Il Chaplin del calcio. Il mito di Garrincha a Teatro

Articolo di Christian Palladino

Interessantissima serata di Teatro ieri in via Cocle a San Giovanni Rotondo, sede dell’Associazione Provocult, in cui l’attore ventenne Umberto J. Contini di Foggia, si è cimentato nella scrittura, regia e interpretazione della straordinaria vita di uno dei più grandi calciatori della storia calcistica brasiliana e mondiale: Manoel Francisco dos Santos, meglio noto come Garrincha.

Non conoscevo la vicenda professionale e privata del talento brasiliano, non ho mai approfondito la la storia del calcio anteriore agli anni ’90 e i miei miti partono da Maradona, il trio olandese rossonero, Schillaci, Baggio, Del Piero, Totti, Weah ecc. pur conoscendo i nomi illustri del passato che hanno reso famoso lo sport del rettangolo verde.
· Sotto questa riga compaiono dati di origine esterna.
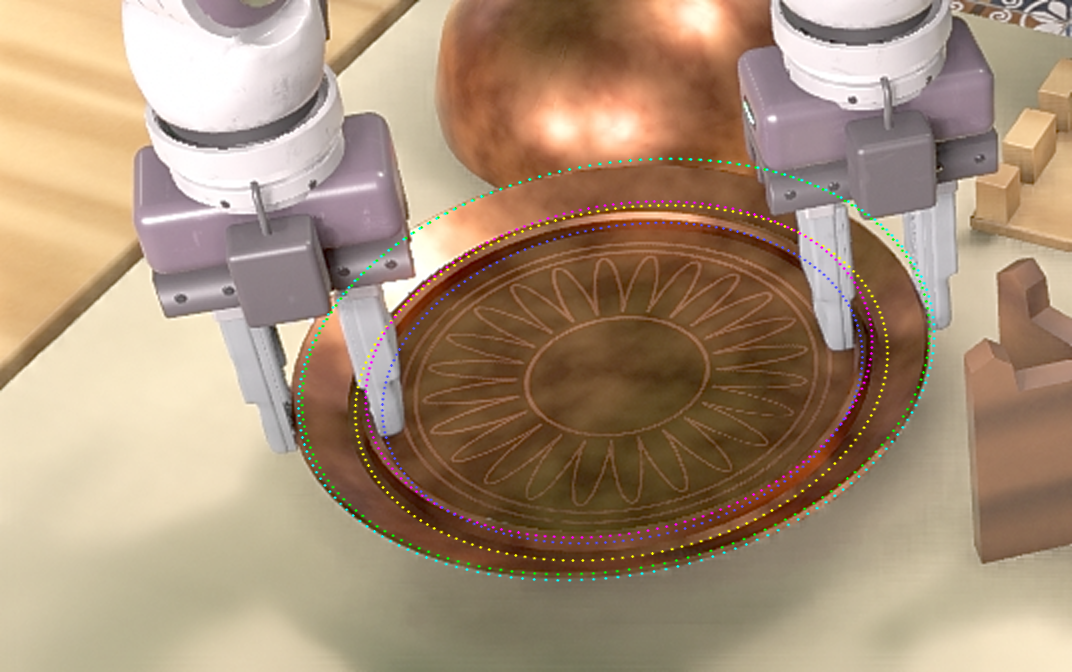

Una riflessione post spettacolo mi ha portato a pensare di come oggi un calciatore con quelle menomazioni fisiche non avrebbe potuto, quasi sicuramente, accedere alla pratica calcistica. Pian piano il profilo del giocatore di pallone è cambiato negli anni, il fisico “perfetto”, la forma e l’atletismo non possono prescindere da questa figura professionale, forse a ragione o probabilmente a torto. Se fosse stato da sempre così non avremmo avuto il Re del dribbling, come è conosciuto in tutto il mondo Garrincha. Lui, l’Angelo dalle gambe storte, lo storpio: aveva un leggero strabismo, la spina dorsale deformata, uno sbilanciamento del bacino, sei centimetri di differenza in lunghezza tra le gambe; il ginocchio destro fu affetto da valgismo mentre il sinistro da varismo, poliomelite. Ma gli anni erano diversi e il suo estro, la sua velocità, la sua musica nel sangue erano ingredienti fondamentali che gli hanno permesso di toccare il tetto del mondo. Una frase ricorrente nella messa in scena è stata: “il mio obiettivo non erano i soldi ma semplicemente giocare a calcio”. Non sarebbe mai riuscito ad alzarsi presto la mattina per andare in un ufficio o in fabbrica ma non avrebbe dormito la notte se avesse avuto un appuntamento con il pallone. Non il guadagno, non i cruzeiro erano la meta, ma quella sfera che racchiude, a volte, il senso di un popolo, il riscatto di un popolo, la Alegria do Povo. Anche se, come la sorte vuole, spesso, lo stesso denaro è stato il motivo della sua caduta tra alcol, spese giudiziarie e donne fino a portarlo al decesso, in un letto di ospedale, nella miseria più totale.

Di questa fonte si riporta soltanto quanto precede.